6 year-end tax tips for small businesses
Saturday, October 25, 2014
I attend a handful of conferences every year. Today I'm at one of my favorites, BlogathonATX.
It's local (no airport lines!). It's very local (a 15-minute drive from my house). It's on a Saturday (no horrendous Austin traffic!).
But the main reason I love BlogathonATX is that it brings together a great group of Central Texas writers, bloggers, speakers and all-around fun folks.
Wait! Don't leave! This isn't going to be an inside baseball, self-serving piece about how cool it is to blog or live in Austin, although that's mostly true.
But the real benefit of BlogathonATX is that it offers some tangible benefits, to those I'm sitting among and, I hope, for all y'all reading. Especially if you're a small business owner.
Blogs and other businesses: Created by Austin's online illustrator savant and incredibly entertaining @IleenieWeenie, BlogathonATX is a day-long mass discussion of how to run a successful blog. But you can put another "b" word in place of blog.

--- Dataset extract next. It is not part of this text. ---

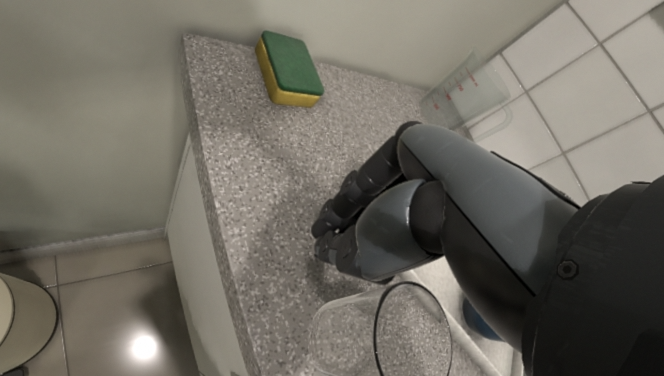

Today's unifying theme is that you operate a successful blog the same way you run any profitable endeavor: You treat it like a business.

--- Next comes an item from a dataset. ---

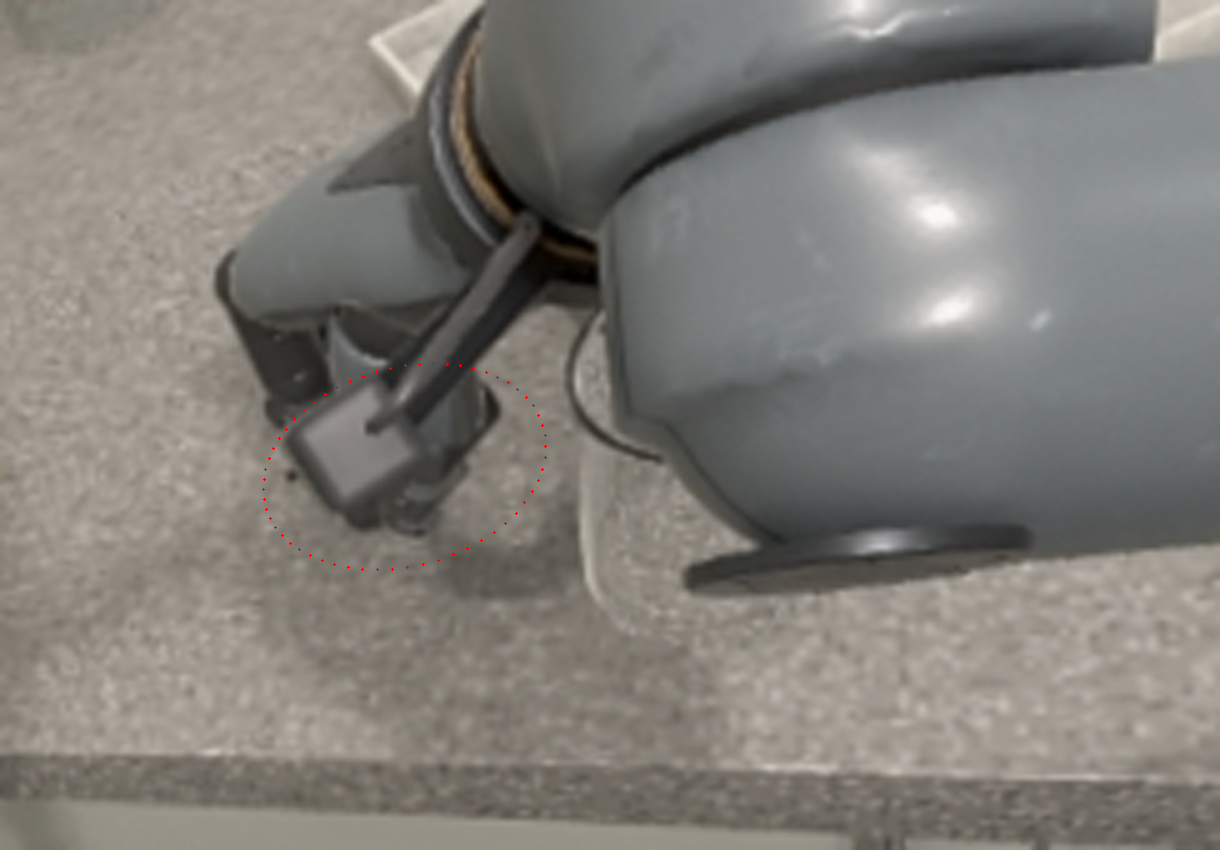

A lot of folks, whether they blog or make furniture or any of the other hundreds of professions listed under the North American Industry Classification System, or NAICS (and used when filling out line B on your Schedule C at tax time), get into a line of work without proper planning.
Then they compound that mistake at tax time, by not paying attention to the tax implications of their endeavor.

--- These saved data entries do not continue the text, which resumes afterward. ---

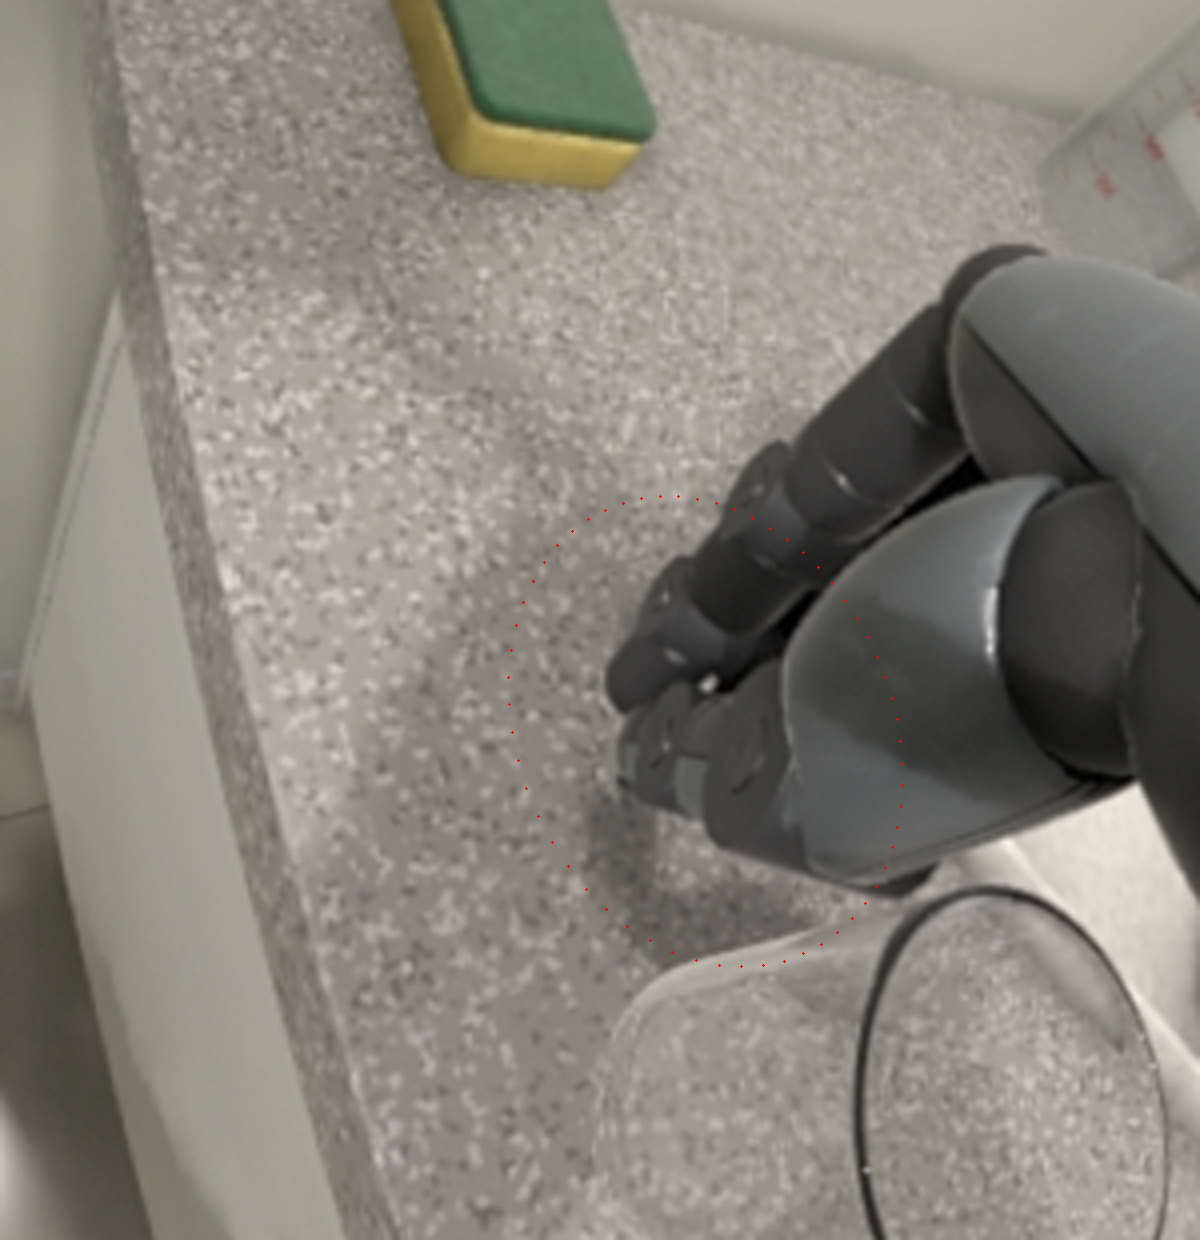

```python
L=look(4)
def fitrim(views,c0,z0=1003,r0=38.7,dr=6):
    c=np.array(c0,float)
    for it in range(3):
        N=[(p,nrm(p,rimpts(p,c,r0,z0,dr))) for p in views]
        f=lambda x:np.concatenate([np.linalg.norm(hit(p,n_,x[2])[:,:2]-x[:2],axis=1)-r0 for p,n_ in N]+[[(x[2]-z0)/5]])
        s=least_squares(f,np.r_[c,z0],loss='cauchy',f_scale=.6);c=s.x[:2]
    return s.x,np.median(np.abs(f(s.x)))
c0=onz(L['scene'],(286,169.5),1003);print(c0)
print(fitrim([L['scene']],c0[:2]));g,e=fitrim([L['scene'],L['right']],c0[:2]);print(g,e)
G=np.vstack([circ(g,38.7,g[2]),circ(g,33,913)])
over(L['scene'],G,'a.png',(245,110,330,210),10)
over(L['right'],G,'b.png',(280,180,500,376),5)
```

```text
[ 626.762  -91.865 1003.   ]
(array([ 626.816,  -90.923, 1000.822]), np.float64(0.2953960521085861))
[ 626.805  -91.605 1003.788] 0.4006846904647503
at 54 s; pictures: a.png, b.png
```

Being a business taxpayer is different from filing as an individual. But both tax circumstances share one thing. When it's time to file your return, it's generally too late to do anything to lower your taxes.
Don't be one of those seat-of-your-pants' business owner. You still have around 10 weeks to make year-end tax moves that could lower your business' tax bill. Here are five.
1. Project your income: It's called an income tax for a reason. How much you make is the basis for how much you owe. Every business owner obviously wants to make as much money as possible. But sometimes that success comes as a bad surprise at tax time.
So that you know what your tax bill might look like, examine what your year's earnings are likely to be. We're deep enough into the year so that your projection is likely to be pretty accurate. Once you get that amount, you can calculate your expected tax bill and develop a strategy to minimize, where possible, your taxable income.
2. Defer income if possible: I get it. Turning down money is antithetical to why you started your business. But it can be smart from a tax standpoint, as long as it otherwise works within your budget.
There are a variety of ways to defer income. My favorite is delaying year-end billing. This can be accomplished as simply as not sending out invoices until the very end of this year or the start of the next. Or you can set up your client contracts to note that payment will be pushed into the next tax year.
Remember, though, that you'll owe taxes on the money you push into the next tax year. Make sure that won't cause you added tax and financial problems in the coming months.
3. Accelerate deductions: If you can't slow your income stream, look into speeding up deductions that can reduce the taxable amount. Here you can claim business expenses (professional membership dues, office supplies, subscriptions to trade journals, etc.), buy equipment (furniture, machinery) and paying next year's state and local income tax liabilities by Dec. 31.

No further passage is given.